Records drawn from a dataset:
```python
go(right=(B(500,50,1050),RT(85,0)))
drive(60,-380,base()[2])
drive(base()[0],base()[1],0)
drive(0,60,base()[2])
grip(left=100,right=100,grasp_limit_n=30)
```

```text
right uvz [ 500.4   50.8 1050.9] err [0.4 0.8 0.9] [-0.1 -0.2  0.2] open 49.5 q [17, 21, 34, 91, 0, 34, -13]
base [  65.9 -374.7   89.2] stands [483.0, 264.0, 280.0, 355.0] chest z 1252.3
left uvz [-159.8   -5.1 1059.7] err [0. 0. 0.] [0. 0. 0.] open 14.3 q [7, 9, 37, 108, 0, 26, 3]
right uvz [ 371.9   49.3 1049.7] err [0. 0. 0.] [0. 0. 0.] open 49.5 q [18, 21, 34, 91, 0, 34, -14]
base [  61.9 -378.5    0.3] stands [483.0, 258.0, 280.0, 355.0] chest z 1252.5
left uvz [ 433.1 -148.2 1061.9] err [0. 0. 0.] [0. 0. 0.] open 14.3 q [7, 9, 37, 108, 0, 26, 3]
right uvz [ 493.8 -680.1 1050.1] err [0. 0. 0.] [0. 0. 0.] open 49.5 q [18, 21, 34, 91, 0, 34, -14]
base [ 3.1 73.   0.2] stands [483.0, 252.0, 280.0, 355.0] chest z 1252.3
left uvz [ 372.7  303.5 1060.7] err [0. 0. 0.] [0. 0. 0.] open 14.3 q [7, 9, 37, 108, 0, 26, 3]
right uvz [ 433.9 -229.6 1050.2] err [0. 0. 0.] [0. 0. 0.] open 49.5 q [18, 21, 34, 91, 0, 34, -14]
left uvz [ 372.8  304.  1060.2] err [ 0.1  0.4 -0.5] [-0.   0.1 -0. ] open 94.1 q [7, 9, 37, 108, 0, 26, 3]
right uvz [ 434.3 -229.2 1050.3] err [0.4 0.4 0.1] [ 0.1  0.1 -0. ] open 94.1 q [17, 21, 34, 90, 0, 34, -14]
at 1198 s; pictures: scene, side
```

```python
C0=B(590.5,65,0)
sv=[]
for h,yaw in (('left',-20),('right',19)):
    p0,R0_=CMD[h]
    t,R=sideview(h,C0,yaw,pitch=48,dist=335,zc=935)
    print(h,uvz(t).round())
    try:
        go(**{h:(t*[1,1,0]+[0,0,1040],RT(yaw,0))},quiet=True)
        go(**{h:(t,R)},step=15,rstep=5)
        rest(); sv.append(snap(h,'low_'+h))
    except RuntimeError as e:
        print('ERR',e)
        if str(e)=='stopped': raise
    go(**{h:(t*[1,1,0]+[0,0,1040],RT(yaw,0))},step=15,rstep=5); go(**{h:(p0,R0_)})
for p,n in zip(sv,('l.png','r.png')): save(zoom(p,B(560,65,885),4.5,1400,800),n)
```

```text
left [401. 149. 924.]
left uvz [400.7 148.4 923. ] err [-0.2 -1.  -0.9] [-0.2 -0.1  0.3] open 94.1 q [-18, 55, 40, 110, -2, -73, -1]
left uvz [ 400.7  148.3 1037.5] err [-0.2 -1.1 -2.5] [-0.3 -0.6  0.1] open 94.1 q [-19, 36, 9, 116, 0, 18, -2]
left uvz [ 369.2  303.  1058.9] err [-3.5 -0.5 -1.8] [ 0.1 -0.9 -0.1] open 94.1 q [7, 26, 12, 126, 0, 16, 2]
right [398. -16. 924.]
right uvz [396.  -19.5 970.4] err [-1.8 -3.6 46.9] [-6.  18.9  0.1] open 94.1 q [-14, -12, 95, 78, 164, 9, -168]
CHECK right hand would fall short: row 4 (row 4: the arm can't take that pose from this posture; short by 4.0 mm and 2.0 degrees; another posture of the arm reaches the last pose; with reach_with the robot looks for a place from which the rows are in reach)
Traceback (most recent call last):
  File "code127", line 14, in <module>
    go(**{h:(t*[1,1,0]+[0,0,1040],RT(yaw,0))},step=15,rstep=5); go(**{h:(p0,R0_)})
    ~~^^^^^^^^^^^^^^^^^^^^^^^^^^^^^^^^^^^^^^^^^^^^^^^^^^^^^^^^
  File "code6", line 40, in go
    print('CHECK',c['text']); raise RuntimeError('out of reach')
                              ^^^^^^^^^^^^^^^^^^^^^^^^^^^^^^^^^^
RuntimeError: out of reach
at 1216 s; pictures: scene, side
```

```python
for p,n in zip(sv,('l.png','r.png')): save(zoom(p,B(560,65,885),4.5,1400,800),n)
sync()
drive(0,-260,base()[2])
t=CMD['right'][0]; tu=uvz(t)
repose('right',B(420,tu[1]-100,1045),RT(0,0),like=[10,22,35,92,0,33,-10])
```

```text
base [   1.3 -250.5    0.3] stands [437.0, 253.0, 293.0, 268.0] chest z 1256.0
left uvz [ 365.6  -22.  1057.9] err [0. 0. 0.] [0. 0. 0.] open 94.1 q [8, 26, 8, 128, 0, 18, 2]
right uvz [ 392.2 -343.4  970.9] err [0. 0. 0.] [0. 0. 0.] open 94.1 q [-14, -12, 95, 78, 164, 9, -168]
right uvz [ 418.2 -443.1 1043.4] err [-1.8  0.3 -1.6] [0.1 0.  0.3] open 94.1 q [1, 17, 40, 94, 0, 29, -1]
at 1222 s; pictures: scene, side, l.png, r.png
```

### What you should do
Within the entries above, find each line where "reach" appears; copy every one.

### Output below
CHECK right hand would fall short: row 4 (row 4: the arm can't take that pose from this posture; short by 4.0 mm and 2.0 degrees; another posture of the arm reaches the last pose; with reach_with the robot looks for a place from which the rows are in reach)
    print('CHECK',c['text']); raise RuntimeError('out of reach')
RuntimeError: out of reach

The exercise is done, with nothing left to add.